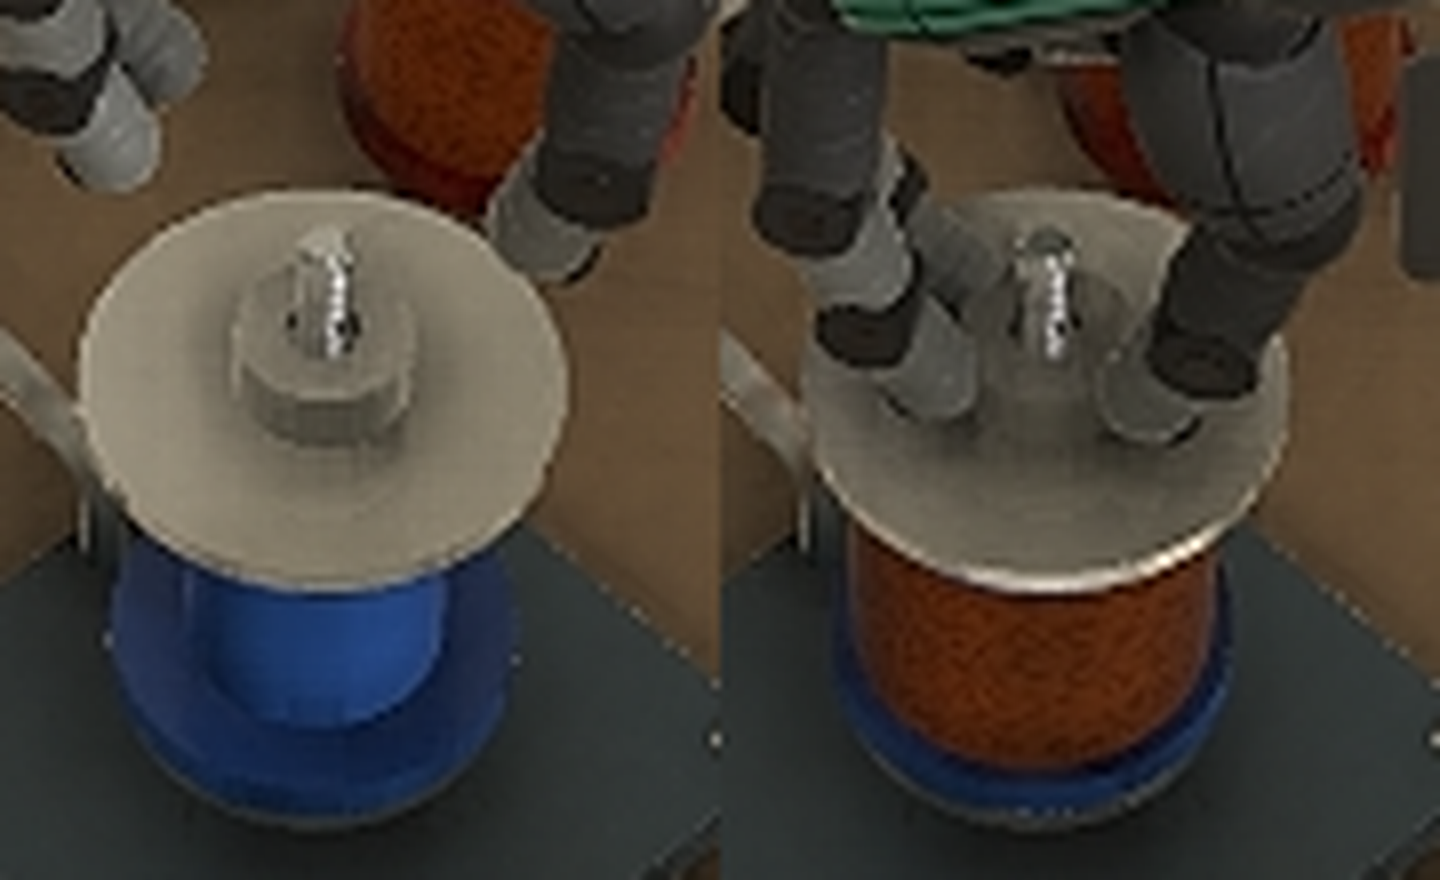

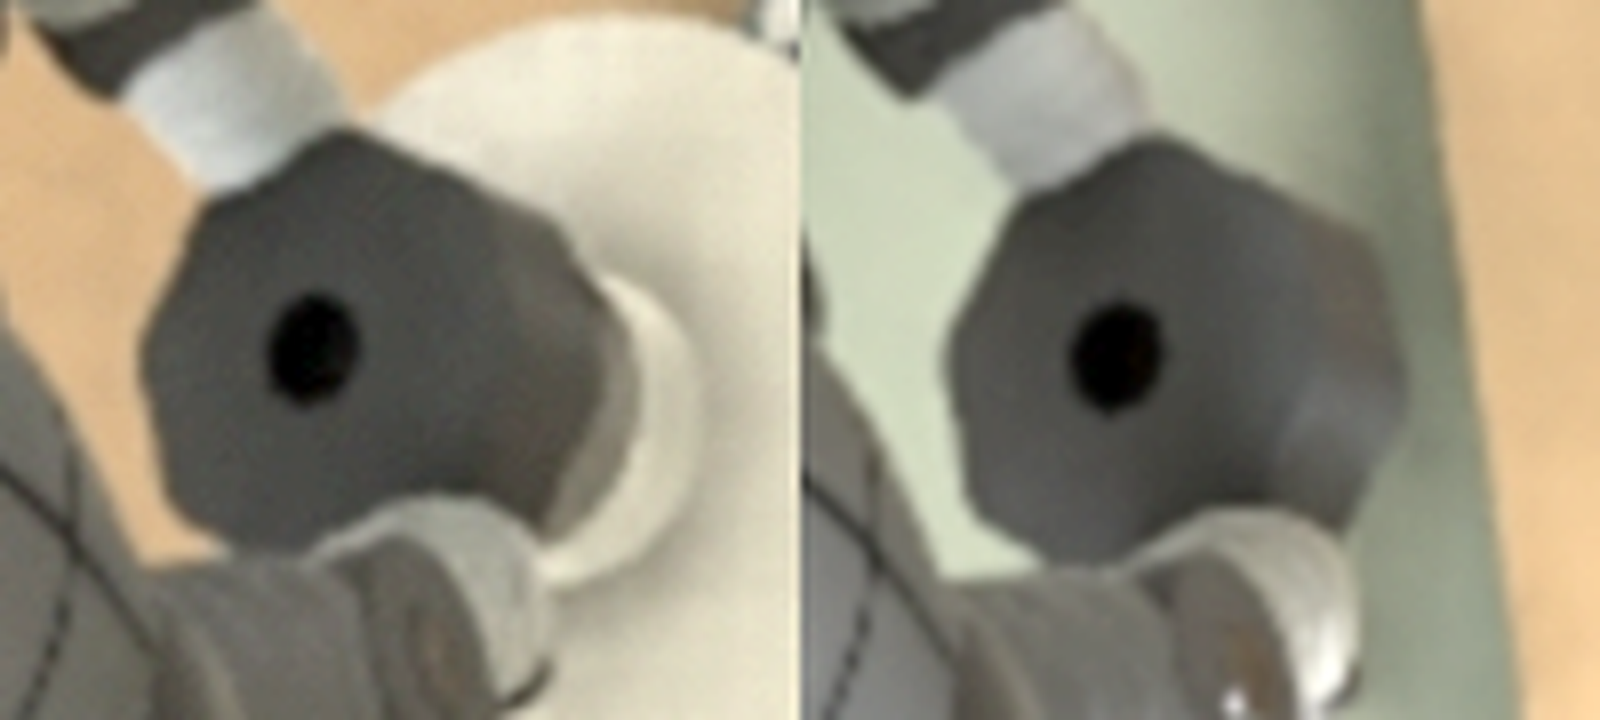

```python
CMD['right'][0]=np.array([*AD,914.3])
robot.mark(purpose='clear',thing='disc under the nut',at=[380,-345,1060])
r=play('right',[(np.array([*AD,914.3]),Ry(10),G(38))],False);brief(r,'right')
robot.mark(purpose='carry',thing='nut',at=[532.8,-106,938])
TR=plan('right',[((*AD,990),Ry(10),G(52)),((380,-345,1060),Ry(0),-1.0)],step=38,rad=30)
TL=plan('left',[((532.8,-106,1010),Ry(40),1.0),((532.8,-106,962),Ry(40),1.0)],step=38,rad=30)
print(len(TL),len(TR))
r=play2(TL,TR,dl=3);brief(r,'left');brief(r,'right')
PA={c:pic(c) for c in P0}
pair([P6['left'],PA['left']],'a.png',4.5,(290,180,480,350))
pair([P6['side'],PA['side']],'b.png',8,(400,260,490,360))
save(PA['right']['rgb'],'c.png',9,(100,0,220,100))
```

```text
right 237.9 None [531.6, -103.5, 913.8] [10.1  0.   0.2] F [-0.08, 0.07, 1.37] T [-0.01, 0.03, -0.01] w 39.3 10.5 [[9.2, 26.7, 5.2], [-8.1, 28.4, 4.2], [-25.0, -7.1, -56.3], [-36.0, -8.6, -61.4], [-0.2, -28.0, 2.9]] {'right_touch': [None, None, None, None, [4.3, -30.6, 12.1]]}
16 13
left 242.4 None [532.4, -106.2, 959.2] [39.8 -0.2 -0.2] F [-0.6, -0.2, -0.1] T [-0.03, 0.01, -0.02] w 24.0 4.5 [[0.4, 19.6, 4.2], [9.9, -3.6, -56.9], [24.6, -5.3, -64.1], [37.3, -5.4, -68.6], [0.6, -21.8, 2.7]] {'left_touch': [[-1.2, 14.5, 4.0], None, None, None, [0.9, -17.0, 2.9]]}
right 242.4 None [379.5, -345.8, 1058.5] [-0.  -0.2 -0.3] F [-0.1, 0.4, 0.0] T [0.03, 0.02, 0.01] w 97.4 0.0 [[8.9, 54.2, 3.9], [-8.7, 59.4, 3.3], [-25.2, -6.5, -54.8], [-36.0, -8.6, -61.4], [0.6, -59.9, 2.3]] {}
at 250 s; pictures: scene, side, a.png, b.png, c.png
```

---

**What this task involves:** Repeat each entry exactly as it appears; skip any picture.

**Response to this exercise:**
```python
CMD['right'][0]=np.array([*AD,914.3])
robot.mark(purpose='clear',thing='disc under the nut',at=[380,-345,1060])
r=play('right',[(np.array([*AD,914.3]),Ry(10),G(38))],False);brief(r,'right')
robot.mark(purpose='carry',thing='nut',at=[532.8,-106,938])
TR=plan('right',[((*AD,990),Ry(10),G(52)),((380,-345,1060),Ry(0),-1.0)],step=38,rad=30)
TL=plan('left',[((532.8,-106,1010),Ry(40),1.0),((532.8,-106,962),Ry(40),1.0)],step=38,rad=30)
print(len(TL),len(TR))
r=play2(TL,TR,dl=3);brief(r,'left');brief(r,'right')
PA={c:pic(c) for c in P0}
pair([P6['left'],PA['left']],'a.png',4.5,(290,180,480,350))
pair([P6['side'],PA['side']],'b.png',8,(400,260,490,360))
save(PA['right']['rgb'],'c.png',9,(100,0,220,100))
```

```text
right 237.9 None [531.6, -103.5, 913.8] [10.1  0.   0.2] F [-0.08, 0.07, 1.37] T [-0.01, 0.03, -0.01] w 39.3 10.5 [[9.2, 26.7, 5.2], [-8.1, 28.4, 4.2], [-25.0, -7.1, -56.3], [-36.0, -8.6, -61.4], [-0.2, -28.0, 2.9]] {'right_touch': [None, None, None, None, [4.3, -30.6, 12.1]]}
16 13
left 242.4 None [532.4, -106.2, 959.2] [39.8 -0.2 -0.2] F [-0.6, -0.2, -0.1] T [-0.03, 0.01, -0.02] w 24.0 4.5 [[0.4, 19.6, 4.2], [9.9, -3.6, -56.9], [24.6, -5.3, -64.1], [37.3, -5.4, -68.6], [0.6, -21.8, 2.7]] {'left_touch': [[-1.2, 14.5, 4.0], None, None, None, [0.9, -17.0, 2.9]]}
right 242.4 None [379.5, -345.8, 1058.5] [-0.  -0.2 -0.3] F [-0.1, 0.4, 0.0] T [0.03, 0.02, 0.01] w 97.4 0.0 [[8.9, 54.2, 3.9], [-8.7, 59.4, 3.3], [-25.2, -6.5, -54.8], [-36.0, -8.6, -61.4], [0.6, -59.9, 2.3]] {}
at 250 s; pictures: scene, side, a.png, b.png, c.png
```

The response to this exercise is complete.